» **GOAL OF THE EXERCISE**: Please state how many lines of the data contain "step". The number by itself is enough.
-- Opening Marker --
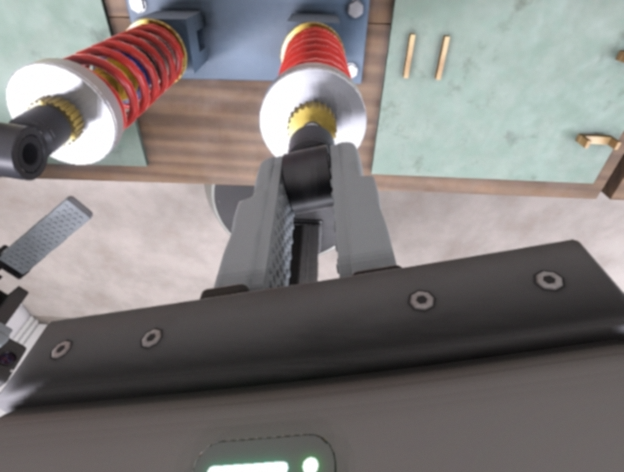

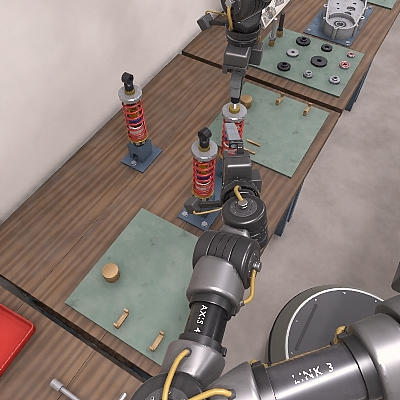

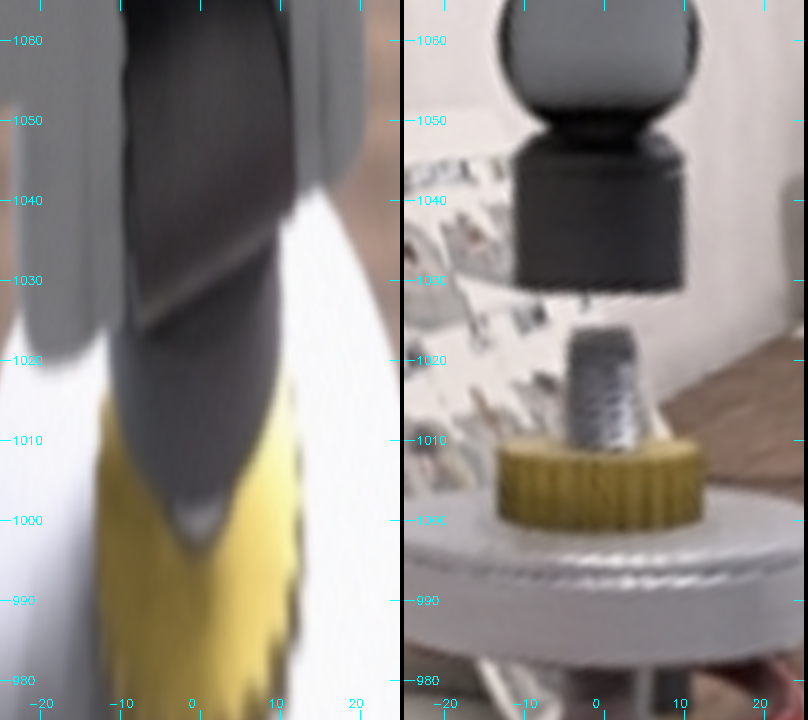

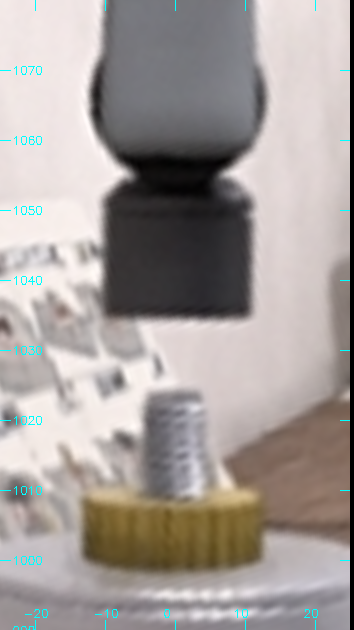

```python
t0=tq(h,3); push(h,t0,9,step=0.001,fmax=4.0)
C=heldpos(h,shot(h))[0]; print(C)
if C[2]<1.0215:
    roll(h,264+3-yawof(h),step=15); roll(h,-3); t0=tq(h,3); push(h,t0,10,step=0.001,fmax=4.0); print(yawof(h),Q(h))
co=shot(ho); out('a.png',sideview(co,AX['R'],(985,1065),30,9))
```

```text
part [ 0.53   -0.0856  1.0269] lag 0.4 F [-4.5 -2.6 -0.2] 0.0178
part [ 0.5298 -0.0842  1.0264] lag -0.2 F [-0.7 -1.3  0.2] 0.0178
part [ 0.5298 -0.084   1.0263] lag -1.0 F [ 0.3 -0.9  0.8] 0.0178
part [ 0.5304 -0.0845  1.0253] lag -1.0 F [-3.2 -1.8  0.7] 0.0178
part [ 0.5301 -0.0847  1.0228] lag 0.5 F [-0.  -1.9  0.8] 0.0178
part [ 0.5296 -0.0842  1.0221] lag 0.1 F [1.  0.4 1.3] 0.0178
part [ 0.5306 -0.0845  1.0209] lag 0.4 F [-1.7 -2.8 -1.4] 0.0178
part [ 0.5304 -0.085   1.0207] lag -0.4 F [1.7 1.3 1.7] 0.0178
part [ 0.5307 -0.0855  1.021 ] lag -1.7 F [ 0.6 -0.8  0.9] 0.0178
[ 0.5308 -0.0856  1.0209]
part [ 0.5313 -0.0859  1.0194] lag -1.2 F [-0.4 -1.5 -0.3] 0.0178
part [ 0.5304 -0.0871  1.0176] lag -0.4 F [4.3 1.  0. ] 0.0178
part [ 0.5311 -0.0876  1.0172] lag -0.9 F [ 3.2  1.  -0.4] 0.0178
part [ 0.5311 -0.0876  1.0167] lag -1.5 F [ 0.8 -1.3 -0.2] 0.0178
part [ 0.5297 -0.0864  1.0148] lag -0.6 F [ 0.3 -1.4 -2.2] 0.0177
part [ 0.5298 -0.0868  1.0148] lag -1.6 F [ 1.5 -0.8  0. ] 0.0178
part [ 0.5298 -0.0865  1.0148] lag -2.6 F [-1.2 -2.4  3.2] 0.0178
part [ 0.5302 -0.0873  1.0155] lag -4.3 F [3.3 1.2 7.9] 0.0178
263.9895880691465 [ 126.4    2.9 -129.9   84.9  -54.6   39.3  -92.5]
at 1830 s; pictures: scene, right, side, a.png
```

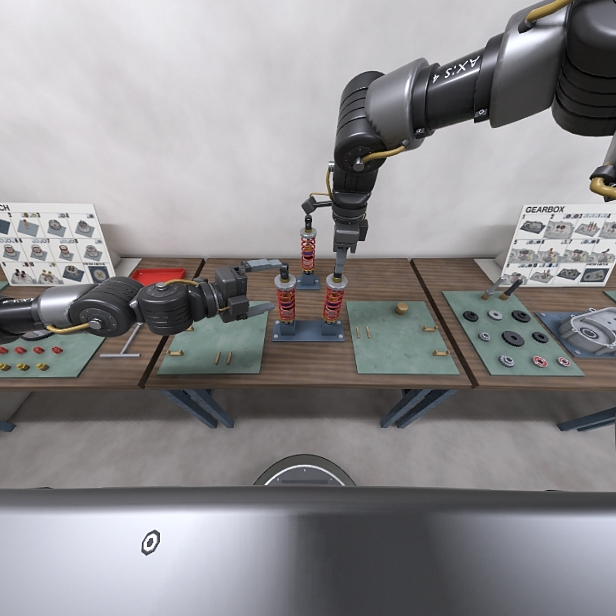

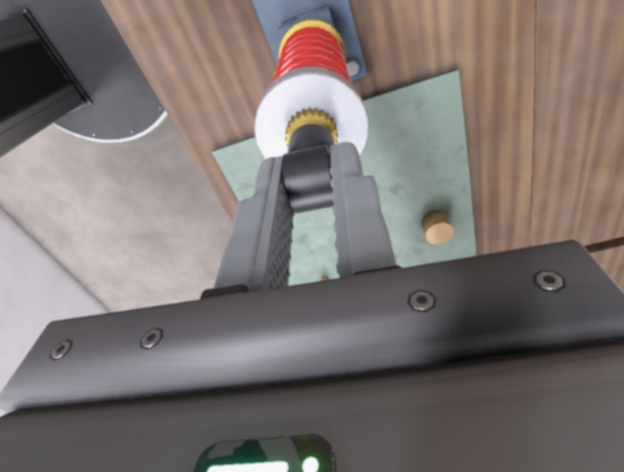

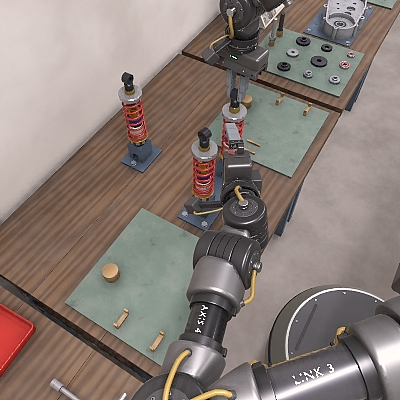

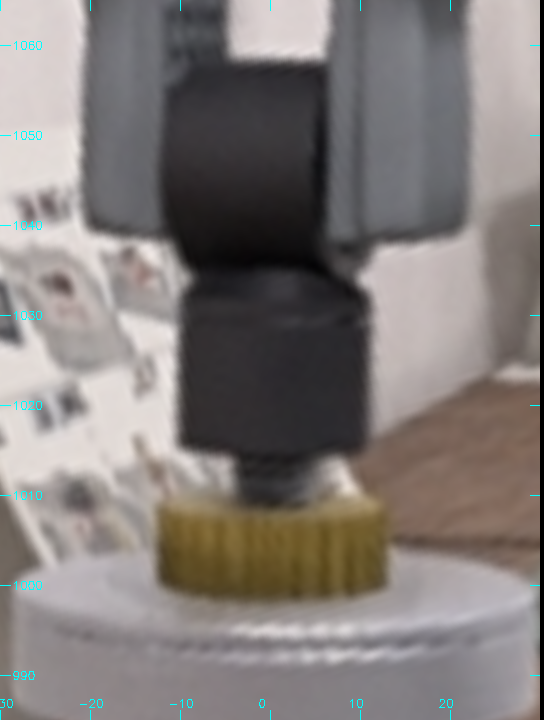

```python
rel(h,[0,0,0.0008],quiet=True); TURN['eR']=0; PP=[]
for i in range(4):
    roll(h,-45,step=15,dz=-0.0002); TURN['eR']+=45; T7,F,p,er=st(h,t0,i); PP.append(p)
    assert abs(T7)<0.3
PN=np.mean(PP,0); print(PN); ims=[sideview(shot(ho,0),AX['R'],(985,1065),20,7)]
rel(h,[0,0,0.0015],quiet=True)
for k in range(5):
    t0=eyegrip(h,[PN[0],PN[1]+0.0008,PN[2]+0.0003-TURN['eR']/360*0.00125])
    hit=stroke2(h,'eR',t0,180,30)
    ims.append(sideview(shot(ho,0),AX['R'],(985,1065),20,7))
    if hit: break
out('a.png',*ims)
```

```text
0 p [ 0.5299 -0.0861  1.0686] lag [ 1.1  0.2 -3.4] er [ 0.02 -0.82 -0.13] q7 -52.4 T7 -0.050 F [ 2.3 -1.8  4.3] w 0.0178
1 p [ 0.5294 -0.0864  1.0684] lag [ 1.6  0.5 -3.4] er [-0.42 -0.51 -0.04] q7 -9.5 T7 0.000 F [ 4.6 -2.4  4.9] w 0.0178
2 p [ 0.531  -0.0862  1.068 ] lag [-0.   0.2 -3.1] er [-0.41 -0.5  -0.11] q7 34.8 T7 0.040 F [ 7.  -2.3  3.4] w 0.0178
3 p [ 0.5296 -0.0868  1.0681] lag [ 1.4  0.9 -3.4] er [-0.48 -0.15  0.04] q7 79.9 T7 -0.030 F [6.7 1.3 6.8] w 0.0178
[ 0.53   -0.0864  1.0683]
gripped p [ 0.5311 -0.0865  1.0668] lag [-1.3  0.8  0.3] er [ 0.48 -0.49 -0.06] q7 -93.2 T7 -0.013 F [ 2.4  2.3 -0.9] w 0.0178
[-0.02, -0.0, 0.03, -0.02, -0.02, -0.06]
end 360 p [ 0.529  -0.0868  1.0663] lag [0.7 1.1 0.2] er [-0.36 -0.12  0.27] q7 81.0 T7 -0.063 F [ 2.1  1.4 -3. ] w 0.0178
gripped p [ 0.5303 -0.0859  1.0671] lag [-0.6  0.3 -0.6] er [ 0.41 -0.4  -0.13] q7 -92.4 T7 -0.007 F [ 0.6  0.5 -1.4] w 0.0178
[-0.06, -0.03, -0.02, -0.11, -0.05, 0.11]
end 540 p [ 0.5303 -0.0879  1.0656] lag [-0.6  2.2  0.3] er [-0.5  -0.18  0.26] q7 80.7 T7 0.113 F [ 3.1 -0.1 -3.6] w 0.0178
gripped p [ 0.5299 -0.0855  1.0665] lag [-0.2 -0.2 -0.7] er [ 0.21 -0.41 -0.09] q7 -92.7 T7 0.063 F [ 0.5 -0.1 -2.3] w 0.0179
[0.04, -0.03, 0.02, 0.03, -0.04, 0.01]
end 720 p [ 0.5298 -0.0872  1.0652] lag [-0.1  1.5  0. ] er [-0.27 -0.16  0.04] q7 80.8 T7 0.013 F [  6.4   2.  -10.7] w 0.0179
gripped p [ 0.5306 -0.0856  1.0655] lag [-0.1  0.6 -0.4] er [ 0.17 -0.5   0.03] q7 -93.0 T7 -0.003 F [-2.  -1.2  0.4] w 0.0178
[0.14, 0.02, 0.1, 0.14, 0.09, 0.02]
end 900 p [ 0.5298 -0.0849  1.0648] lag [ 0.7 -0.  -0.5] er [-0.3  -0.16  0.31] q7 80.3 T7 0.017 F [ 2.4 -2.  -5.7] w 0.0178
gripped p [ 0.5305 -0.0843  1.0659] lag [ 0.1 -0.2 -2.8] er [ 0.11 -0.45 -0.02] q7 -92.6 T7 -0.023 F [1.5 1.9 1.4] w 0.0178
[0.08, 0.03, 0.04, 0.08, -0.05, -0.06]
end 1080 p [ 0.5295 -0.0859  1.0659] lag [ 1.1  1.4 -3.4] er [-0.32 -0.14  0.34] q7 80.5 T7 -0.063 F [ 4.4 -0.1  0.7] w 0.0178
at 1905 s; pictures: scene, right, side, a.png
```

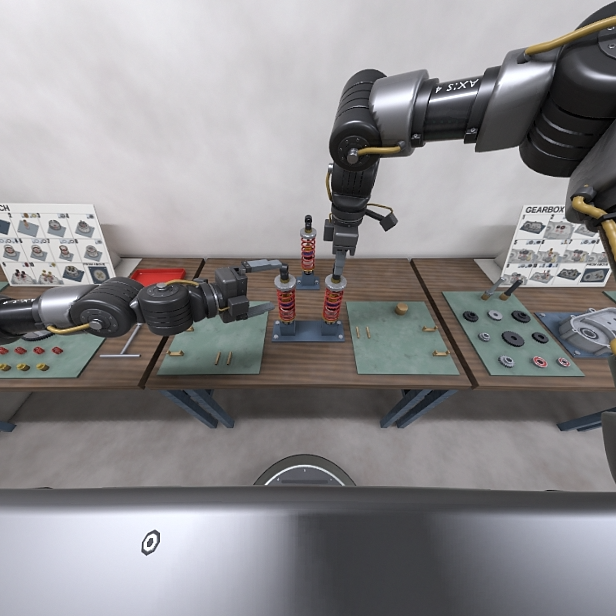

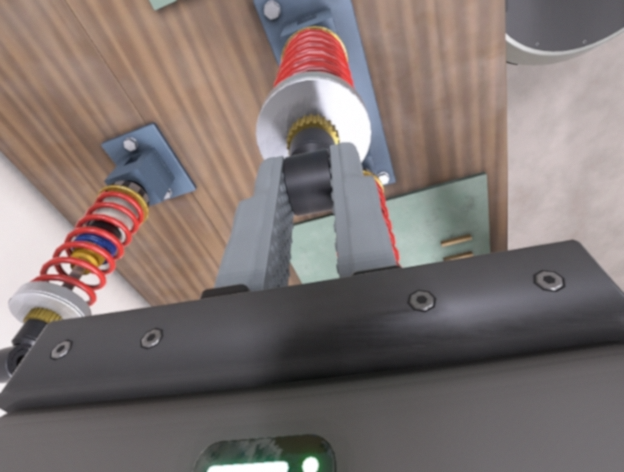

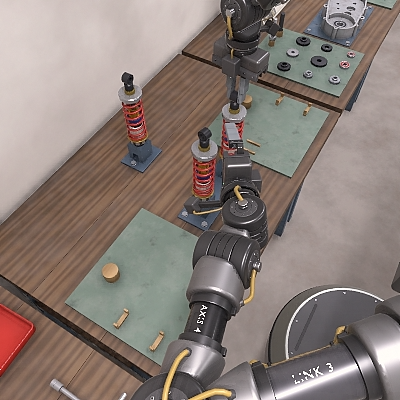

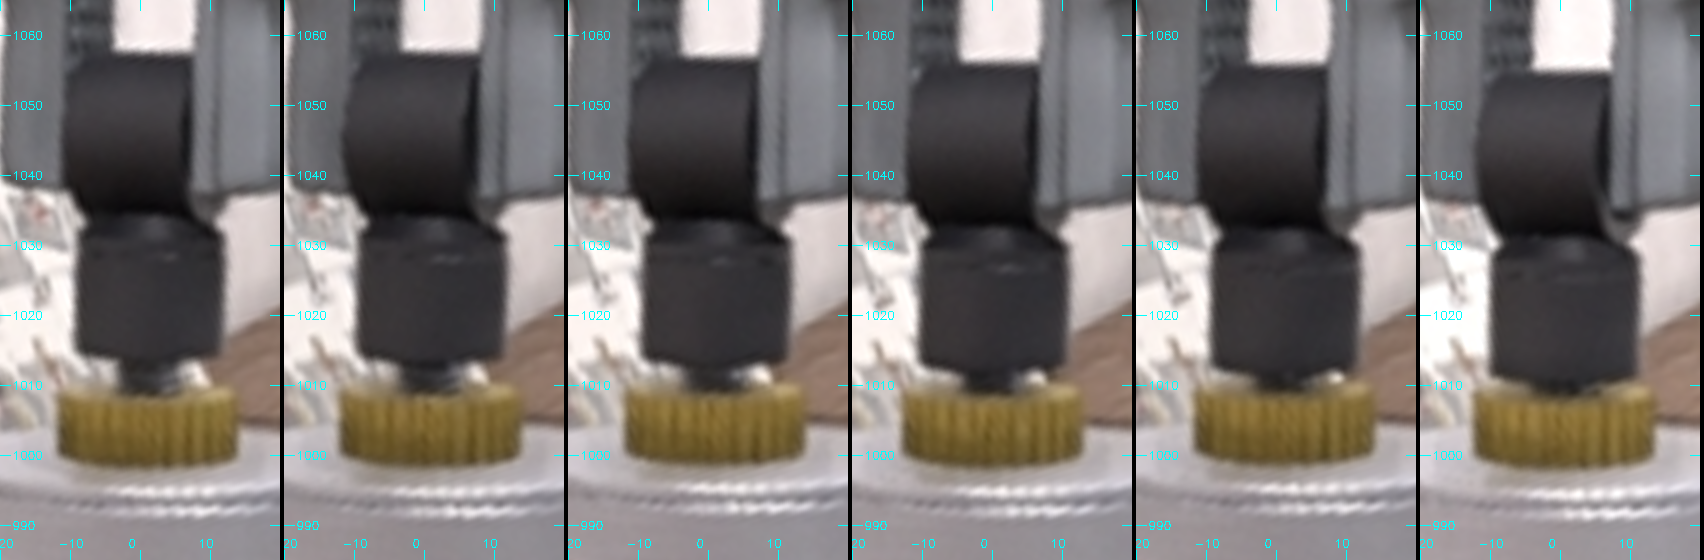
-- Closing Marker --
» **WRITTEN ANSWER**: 3